Я закричала, обернулась посмотреть, откуда прилетело оружие.
Фома стоял возле тоннеля в странной позе, кожа его была синяя, как язык Лихо, самого Лихо нигде не было видно.
Я склонилась над Знатом.
Тебе не надо умирать, – прошептала я, глядя в открытые, но уже пустые глаза последнего знающего. – Ты обещал, что я отсюда выберусь. Ты сказал, мне надо что-то нести. Ты не ответил на кучу моих вопросов.
Достаточно было одного удара, одного, а не десятка, который я нарисовала. Десяток резаных ран я чувствовала на своей душе.
Я осторожно коснулась сначала лба Зната, потом его глаз. Поцеловала кончики пальцев и коснулась губ.
Поле стало обвивать тело – сначала вытолкнуло ненужный кусок металла, затянув рану нежными побегами, запуталось в волосах, забралось под пальто.

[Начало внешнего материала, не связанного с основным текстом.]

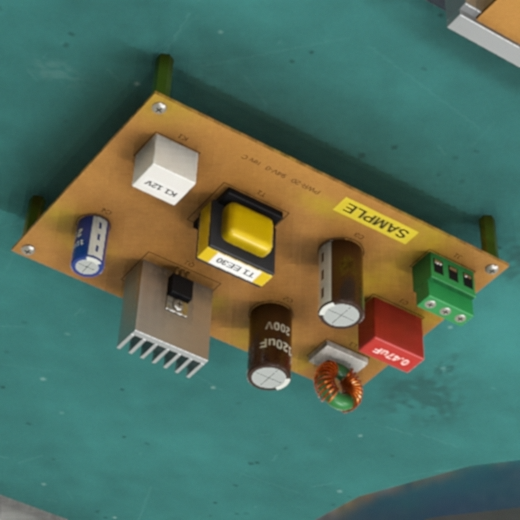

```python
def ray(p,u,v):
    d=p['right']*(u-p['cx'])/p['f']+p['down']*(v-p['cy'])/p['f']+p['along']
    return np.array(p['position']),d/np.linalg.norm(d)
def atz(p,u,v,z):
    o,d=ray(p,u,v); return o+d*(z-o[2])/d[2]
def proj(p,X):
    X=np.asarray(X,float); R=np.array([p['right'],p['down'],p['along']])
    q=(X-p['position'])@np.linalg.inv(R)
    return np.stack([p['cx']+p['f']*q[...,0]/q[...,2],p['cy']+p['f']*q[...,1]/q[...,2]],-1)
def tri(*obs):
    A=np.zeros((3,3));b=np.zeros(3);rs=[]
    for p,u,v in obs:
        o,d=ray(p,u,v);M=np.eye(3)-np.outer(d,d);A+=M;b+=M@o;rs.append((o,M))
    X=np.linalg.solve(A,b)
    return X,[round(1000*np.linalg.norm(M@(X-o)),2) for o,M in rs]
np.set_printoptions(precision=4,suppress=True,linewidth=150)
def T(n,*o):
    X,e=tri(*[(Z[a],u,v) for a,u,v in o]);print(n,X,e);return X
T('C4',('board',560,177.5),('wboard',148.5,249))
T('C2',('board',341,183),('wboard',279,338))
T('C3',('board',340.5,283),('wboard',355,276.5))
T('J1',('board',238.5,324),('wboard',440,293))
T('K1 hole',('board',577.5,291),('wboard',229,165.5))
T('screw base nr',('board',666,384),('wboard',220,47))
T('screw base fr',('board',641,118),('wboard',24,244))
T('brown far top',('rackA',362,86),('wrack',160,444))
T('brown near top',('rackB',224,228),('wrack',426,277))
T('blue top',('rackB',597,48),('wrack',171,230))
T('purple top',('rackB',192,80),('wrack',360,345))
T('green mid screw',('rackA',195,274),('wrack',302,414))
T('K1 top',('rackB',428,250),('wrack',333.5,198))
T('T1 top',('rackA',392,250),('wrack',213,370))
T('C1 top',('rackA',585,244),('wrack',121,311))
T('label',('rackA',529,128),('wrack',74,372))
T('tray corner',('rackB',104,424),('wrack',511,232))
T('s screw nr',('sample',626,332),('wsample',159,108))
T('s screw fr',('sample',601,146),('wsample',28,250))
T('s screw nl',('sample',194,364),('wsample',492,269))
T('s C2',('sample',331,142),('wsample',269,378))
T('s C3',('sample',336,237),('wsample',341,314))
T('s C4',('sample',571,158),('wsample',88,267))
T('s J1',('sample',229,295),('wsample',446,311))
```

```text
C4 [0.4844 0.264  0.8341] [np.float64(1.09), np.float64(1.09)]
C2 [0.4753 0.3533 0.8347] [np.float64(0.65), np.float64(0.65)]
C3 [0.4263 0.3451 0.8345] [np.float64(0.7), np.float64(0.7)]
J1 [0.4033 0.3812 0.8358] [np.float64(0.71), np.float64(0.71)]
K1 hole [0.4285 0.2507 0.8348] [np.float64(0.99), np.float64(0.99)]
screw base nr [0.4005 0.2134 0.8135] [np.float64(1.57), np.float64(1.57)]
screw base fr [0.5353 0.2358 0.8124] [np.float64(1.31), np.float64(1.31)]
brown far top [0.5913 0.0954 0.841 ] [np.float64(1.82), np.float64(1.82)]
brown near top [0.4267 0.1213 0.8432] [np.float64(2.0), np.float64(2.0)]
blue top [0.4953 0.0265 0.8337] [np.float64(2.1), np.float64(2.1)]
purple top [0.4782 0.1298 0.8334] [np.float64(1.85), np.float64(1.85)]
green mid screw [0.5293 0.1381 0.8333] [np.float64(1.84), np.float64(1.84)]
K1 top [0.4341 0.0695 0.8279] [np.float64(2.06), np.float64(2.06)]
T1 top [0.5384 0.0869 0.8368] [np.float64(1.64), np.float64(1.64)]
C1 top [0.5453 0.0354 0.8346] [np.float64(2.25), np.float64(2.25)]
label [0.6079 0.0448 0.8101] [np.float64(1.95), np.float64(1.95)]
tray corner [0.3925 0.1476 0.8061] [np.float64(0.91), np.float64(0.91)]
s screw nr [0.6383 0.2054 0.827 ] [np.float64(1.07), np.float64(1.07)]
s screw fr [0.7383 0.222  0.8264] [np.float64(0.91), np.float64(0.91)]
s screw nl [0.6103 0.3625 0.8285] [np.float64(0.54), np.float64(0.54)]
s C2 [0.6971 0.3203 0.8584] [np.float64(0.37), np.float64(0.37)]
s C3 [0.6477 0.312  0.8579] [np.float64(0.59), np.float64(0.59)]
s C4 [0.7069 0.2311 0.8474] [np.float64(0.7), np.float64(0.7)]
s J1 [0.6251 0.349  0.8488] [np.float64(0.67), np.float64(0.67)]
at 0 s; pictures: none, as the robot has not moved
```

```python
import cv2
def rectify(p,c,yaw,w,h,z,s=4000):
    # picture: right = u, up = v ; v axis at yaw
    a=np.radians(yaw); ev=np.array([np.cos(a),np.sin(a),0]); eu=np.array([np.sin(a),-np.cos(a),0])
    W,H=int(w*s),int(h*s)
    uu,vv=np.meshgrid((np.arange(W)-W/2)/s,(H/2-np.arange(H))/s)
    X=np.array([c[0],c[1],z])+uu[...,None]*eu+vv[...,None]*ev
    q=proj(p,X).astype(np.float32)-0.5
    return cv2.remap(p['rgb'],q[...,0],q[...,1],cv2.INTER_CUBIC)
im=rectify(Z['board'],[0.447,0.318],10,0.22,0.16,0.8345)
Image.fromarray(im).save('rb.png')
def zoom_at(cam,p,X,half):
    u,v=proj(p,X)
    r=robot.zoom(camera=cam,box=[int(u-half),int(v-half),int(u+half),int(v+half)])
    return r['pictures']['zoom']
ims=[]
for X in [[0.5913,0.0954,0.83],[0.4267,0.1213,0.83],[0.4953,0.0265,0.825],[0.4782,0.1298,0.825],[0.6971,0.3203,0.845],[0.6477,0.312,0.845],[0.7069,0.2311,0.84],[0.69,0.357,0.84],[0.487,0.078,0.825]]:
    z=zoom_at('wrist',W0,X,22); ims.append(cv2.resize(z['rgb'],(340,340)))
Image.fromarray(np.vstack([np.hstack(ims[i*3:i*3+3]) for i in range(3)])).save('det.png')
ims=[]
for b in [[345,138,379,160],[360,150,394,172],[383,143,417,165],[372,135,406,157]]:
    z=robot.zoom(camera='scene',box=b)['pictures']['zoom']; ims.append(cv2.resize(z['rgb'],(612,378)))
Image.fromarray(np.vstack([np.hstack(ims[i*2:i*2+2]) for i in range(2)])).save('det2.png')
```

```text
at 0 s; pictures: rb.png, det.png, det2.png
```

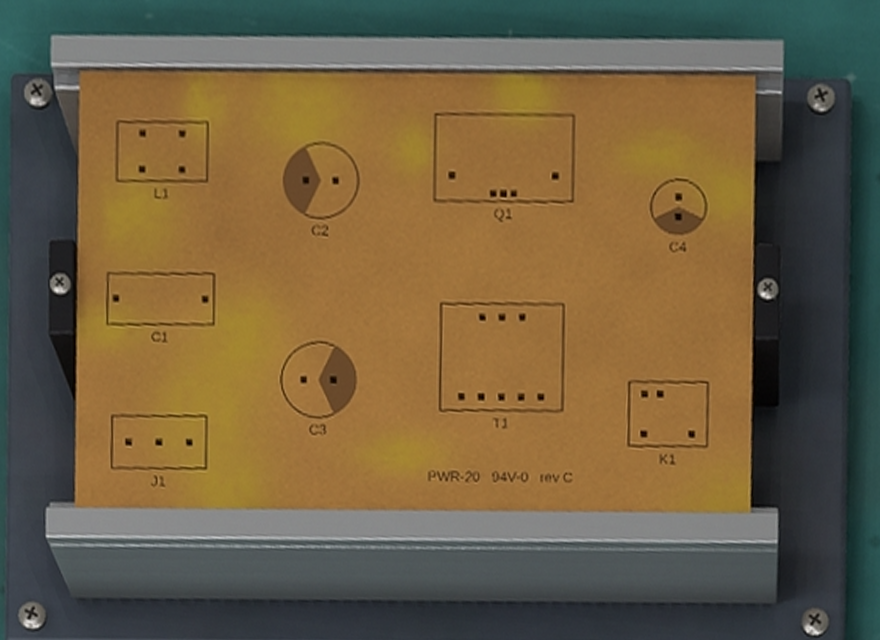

Я плакала и смотрела, как земля забирает Зната. Если бы я рисовала мультики, то это был бы этюд, в котором тело возвращается домой. Не тело, душа. Его тело давно погибло в метро. В самом длинном отстойнике, где поселилось Лихо.
Я не забывала картину, ее у меня просто забрали. Просунули свою длинную лапу между дверями и утащили. Поставили здесь, чтобы насмехаться над всеми.
В голове стало очень пусто.
И на меня обрушилось все, что знал Знат. Вся его сила, которая не могла больше жить в погибшем теле. Чужие голоса, обрывки эмоций. Вера, что можно все исправить, потому что тут свои законы.
И это, черт возьми, не сон.
Знат из этой ловушки уже не вернется домой.
А я, я еще жива, я еще могу выехать обратно из отстойника.
Осталось только понять как.
Фома трясся возле тоннеля, из него вылезало Лихо.
– Теперь я тебя вижу. – То, как оно произносило слова, вызывало отвращение, ему мешал длинный язык, фразы ломались о невозможно большую челюсть. – Теперь не скроешься.
Фома опустился на колени, пошатываясь, смотрел на поле невидящим взглядом, а потом резко подорвался:
– Люба?
Я прислушалась. С другого конца поля звал женский голос. Аука пришел забрать причитающееся себе. Фома бежал, спотыкаясь и прихрамывая, туда, где ничего не было. А потом с криком провалился куда-то за холм. Замолчал.
Место, где лежал Знат, теперь буйно цвело.
– Твоя очередь, – прошептало Лихо.
Оно двигалось ко мне. Поле обвило ноги, убежать не получалось. Голоса в голове кричали наперебой, создавая хаос:
– Уноси нас, уноси нас! Проснись там, проснись там! Просыпайся. Просыпайся. Просыпайся. Уноси с собой то, что тебе передали. Здесь оно больше не нужно.
Глаза закрывались, поле гасло, снова стали мигать красные лампочки. С каждым новым всполохом Лихо оказывалось все ближе и ближе. Коснулось меня, обняло. Я почувствовала мерзкий запах гнили и легкий аромат каких-то дешевых духов.
Меня потрясли за плечо.
– Девушка, хватит кататься!
Глаза с трудом открылись. Надо мной маячил красный берет дежурной по станции, я успела разглядеть на ее лице скатавшийся в комочки тональник и россыпь синих теней на щеках.
– Дома спать надо, – сказала мне дежурная и помахала рукой, чтобы я побыстрее покинула вагон.
Я вышла на станции.
Никакого взрыва тут не было, горел ровный белый свет, как и всегда. Спускались и выходили люди, поезда шумно приезжали на платформу и скрывались в темноте тоннеля.